Lentement, tu t’en vas. Tu t’effaces au ralenti, un peu plus tous les jours. Tu t’embrouilles, tu t’estompes, jusqu’à en devenir invisible. Dorénavant, tu es là, mais ta tête est ailleurs.
Les dates, les souvenirs, la chronologie des évènements, même les noms… ils s’effacent tous un à un de ta mémoire.
Aujourd’hui, grand-papa, tu as oublié le nom de mon petit dernier. Ce n’est pas grave, tu sais. Mais ça me rappelle que la maladie progresse, beaucoup trop vite…
Aujourd’hui, grand-papa, j’ai été voir ton ancienne maison. Je me suis rappelé tout ce qu’on a vécu ensemble. Je me suis rappelé mon grand-père, à peine grisonnant et avec l’énergie de dix hommes. Je me suis rappelé tout ce que tu as fait pour mes frères et moi, l’importance du rôle que tu as eu dans notre enfance. Je me suis rappelé à quel point tu étais le centre de notre grande famille, le ciment qui nous soude tous ensemble. Je me suis rappelé un grand-père fier, fort et blagueur. Je me suis rappelé les heures que tu as passées à me bercer, les nombreuses fois où j’ai couru te sauter dans les bras, nos cornets trempés dans le chocolat, nos ballades en ski, tes parties de baseball, tes «tournées» de catalogues et tellement plus encore…

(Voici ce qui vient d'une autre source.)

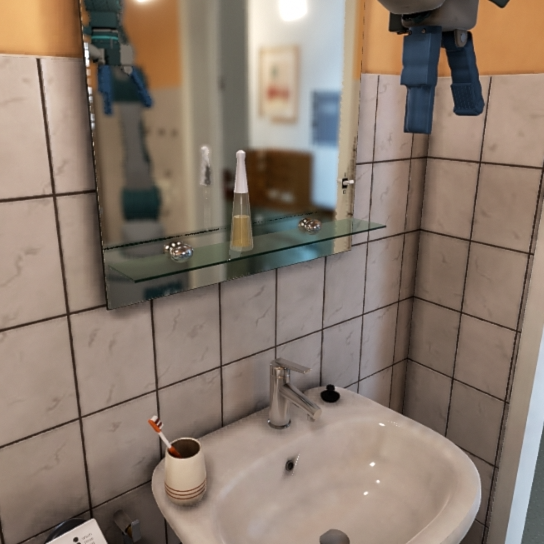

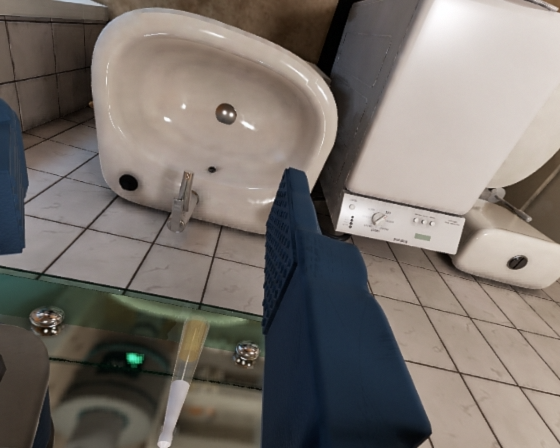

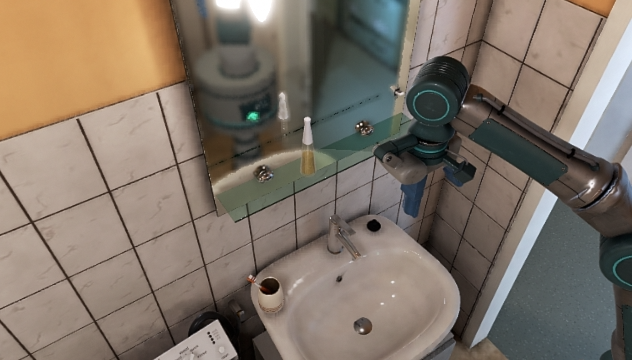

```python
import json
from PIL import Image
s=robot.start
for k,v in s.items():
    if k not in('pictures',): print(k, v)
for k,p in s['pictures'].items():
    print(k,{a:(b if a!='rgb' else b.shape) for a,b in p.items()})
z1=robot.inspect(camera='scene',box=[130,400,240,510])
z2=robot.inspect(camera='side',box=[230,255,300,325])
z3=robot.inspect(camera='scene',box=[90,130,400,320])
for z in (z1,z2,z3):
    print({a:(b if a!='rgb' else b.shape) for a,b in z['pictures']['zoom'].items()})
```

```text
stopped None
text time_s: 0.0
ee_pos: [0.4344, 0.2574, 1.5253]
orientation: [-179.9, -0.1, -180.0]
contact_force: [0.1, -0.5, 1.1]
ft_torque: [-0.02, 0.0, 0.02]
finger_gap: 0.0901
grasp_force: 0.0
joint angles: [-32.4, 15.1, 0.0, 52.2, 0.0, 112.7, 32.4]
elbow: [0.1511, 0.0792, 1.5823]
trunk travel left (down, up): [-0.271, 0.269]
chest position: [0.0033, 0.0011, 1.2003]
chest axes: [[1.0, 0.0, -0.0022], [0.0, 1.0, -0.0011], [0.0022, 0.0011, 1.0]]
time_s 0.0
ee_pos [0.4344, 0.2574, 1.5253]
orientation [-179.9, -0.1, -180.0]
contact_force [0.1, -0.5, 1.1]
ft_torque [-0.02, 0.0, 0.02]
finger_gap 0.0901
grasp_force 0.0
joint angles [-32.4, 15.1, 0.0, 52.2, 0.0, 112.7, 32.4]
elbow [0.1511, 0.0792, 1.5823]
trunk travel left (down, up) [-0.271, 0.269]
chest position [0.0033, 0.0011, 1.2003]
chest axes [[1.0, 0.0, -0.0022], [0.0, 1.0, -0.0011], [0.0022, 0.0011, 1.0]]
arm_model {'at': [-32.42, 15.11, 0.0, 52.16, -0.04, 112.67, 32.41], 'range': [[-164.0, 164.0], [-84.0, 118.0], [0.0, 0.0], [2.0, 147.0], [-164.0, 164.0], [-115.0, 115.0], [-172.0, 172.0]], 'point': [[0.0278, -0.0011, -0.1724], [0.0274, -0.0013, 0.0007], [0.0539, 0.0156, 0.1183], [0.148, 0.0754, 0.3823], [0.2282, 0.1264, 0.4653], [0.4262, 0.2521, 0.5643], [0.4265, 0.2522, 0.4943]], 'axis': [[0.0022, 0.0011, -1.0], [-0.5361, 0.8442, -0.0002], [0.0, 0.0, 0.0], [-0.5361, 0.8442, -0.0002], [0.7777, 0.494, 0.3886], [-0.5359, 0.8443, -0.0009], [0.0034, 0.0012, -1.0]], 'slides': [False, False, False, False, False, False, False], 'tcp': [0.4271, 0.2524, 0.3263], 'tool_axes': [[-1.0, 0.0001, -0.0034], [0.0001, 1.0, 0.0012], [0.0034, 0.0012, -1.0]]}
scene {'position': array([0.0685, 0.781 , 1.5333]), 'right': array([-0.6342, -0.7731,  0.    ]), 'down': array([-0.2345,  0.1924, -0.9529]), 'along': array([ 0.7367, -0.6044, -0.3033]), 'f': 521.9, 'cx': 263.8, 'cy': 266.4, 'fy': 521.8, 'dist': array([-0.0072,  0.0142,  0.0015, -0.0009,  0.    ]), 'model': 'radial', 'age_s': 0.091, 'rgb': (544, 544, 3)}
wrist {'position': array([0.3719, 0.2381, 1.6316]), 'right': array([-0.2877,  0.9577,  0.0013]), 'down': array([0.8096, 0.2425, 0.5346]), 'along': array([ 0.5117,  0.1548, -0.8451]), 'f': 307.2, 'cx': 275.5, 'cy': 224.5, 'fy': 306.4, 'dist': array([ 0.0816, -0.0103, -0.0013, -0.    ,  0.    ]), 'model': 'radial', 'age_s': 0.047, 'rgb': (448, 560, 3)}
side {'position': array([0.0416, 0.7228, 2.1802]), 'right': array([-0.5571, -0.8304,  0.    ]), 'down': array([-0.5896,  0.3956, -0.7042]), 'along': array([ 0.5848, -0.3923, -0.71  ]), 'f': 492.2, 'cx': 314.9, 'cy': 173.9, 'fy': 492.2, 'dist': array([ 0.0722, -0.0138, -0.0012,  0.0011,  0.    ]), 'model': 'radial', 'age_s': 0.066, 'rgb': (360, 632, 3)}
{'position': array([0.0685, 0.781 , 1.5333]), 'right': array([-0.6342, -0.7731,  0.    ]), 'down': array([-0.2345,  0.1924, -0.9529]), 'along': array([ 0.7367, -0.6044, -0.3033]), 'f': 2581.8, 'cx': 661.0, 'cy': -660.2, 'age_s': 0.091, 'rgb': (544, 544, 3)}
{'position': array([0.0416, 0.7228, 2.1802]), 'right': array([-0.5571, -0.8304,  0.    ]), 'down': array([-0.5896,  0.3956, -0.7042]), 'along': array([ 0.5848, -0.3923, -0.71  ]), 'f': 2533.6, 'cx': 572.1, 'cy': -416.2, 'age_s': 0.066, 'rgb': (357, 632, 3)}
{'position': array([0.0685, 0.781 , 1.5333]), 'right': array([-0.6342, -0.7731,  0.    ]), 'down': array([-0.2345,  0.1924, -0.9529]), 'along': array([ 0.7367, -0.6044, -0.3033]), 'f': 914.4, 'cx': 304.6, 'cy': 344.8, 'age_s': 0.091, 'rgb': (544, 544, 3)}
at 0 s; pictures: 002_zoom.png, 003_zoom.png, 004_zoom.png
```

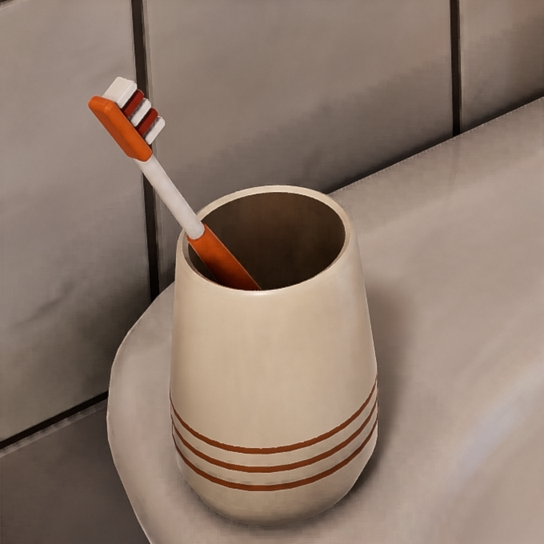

Aujourd’hui, je réalise que tu es à mille lieues de tout ça. Et ça fait mal. J’ai toujours redouté de te perdre. La simple idée que tu mourrais un jour arrivait à m’arracher des larmes automatiquement.
Aujourd’hui, je réalise que tu es déjà en train de partir, progressivement. Et j’ai le cœur gros, grand-papa.
Au lieu de t’arracher à nous, la vie te prend par petits bouts. Et c’est à se demander ce qui est pire. Sauf que malgré notre peine à tous, je me dis que c’est pour toi que c’est le pire. Pour un homme si fier, voire orgueilleux, se voir ainsi dégrader est une véritable torture.
J’ignore jusqu’où la maladie te mènera. J’ignore pour combien de temps encore tu te souviendras qui je suis, mais je vais continuer de t’écrire dans chacune de tes cartes que je t’aime si fort, comme je l’ai toujours fait. Je vais continuer à te parler de la même manière, à te taquiner comme avant. Je vais continuer à remercier le ciel de permettre à mes enfants de connaître leur arrière grand-papa.
Alors peu importe le diagnostic, peu importe la maladie, mon grand-papa il est fort, il est fier. Mon grand-papa c’est le plus drôle. Mon grand-papa vaut douze grands-pères à lui seul. Mon grand-papa c’est le meilleur. Point.